Nearby in the forest was the hovel where Lenin went into hiding from the Czar's government (1917). On the stump of a tree, Lenin wrote an article about how to begin the revolution and sent it to the communist newspaper 'Pravda' translated as 'Truth'. There we saw a pavilion inside of which there was the historic hovel. Somebody from the excursion asked the guide, "With whom did Lenin live there?" She answered, "Alone". He said, "He lived with Zinovev", a known revolutionary. That was the period of 'Glastnost', the end of the 1980's. In Stalin's time ('30s) Zinovev was killed as a counterrevolutionary.

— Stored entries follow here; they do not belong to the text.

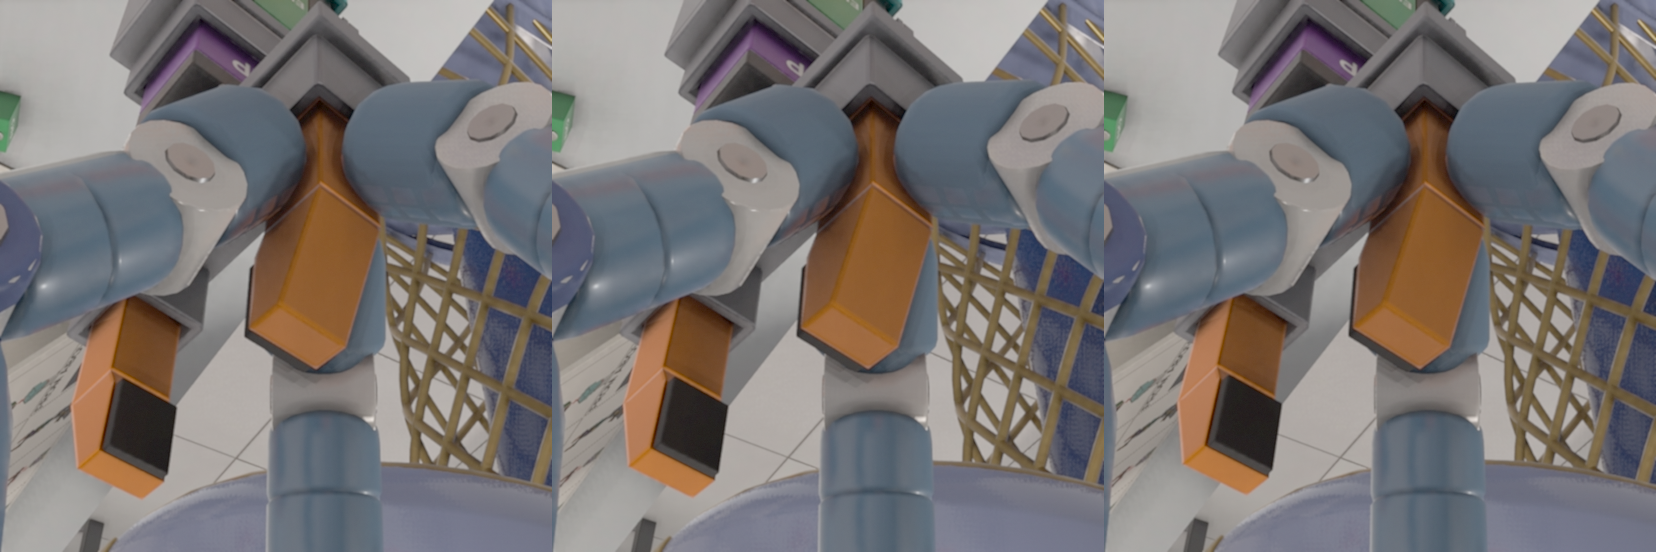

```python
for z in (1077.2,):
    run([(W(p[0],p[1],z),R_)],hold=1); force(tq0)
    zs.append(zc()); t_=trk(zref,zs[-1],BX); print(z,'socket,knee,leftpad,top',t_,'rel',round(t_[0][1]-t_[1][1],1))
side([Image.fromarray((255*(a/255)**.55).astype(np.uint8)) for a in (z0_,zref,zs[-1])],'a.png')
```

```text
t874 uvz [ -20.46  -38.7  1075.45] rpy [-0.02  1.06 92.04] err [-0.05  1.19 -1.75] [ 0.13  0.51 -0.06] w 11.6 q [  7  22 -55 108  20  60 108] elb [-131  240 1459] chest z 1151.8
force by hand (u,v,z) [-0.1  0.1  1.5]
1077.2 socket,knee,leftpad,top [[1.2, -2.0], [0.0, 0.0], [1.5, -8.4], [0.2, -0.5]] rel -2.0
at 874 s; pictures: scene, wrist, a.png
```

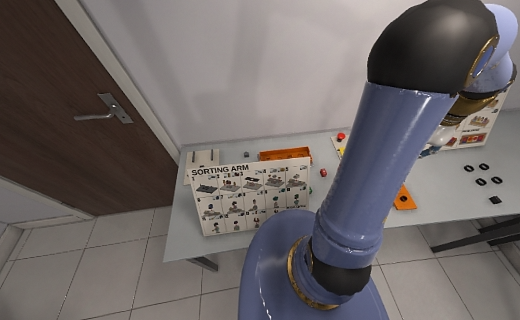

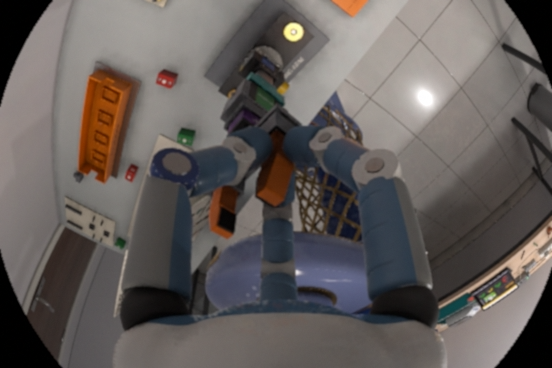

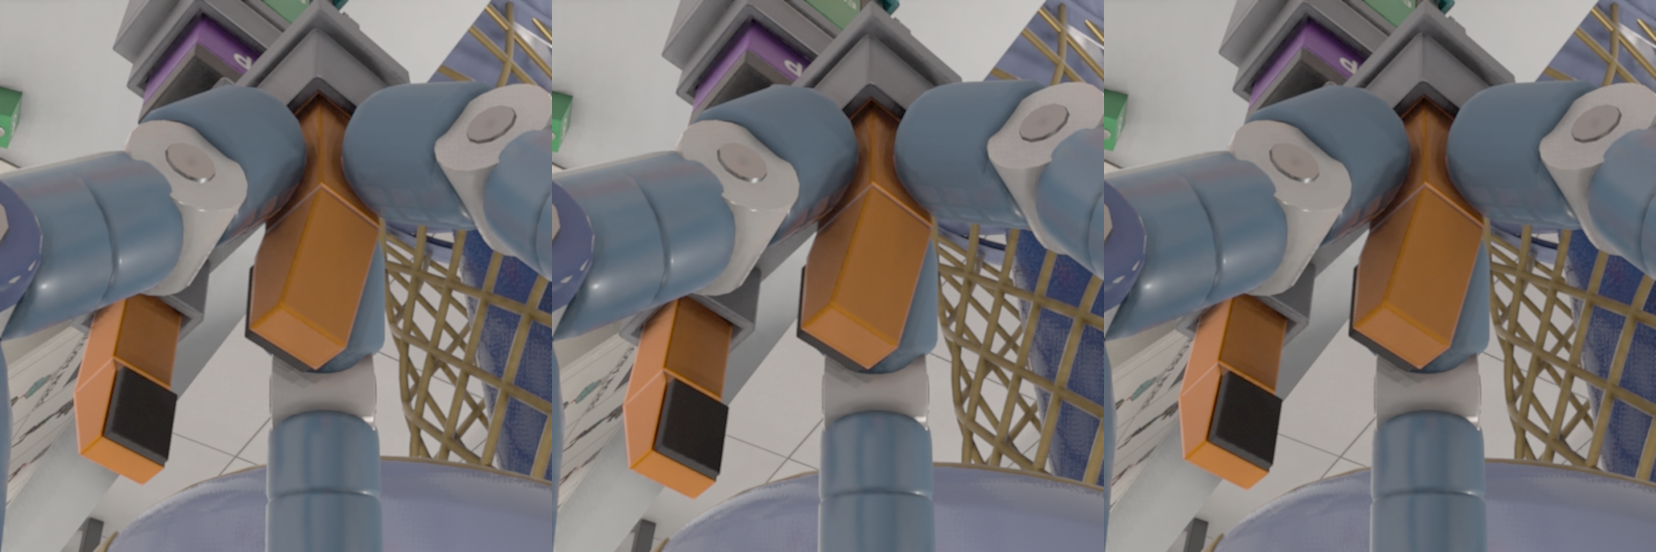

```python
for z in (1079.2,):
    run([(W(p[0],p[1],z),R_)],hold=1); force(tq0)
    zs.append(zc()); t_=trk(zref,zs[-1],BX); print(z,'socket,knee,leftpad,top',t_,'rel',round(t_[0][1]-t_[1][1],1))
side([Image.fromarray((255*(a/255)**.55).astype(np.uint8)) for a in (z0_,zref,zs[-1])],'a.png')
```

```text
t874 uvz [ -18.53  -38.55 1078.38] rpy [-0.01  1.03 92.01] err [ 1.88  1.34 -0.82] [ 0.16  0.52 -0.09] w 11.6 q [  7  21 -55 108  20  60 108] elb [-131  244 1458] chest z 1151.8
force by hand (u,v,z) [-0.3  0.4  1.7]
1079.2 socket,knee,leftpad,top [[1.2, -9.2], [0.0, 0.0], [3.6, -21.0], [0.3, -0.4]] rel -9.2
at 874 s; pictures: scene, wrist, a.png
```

The guides were instructed by a member of the ideological division CPSU from Moscow about what they had to tell us about that event. In Stalin's time that person who spoke about Zinovev could have been arrested and jailed for 8-10 years according to article 58 on 'anti-Soviet propaganda'.
The Soviet Union existed for 70 years. During that time there were big courts of justices: at the end of the 20's, in 1937, etc. At the time of Khrushchev, he criticized Stalin, at the time of Brezhnev, he criticized Khrushchev, and etc.

During that time the government rewrote history: cleaned libraries (all libraries were government), tore out pages from encyclopedias, obliterated needed texts, etc.

At that time, they did not have computers, so they had to find the names of 'famous' people in articles and books. That was a very hard job.
Right now in America I know the real history of the Soviet Union.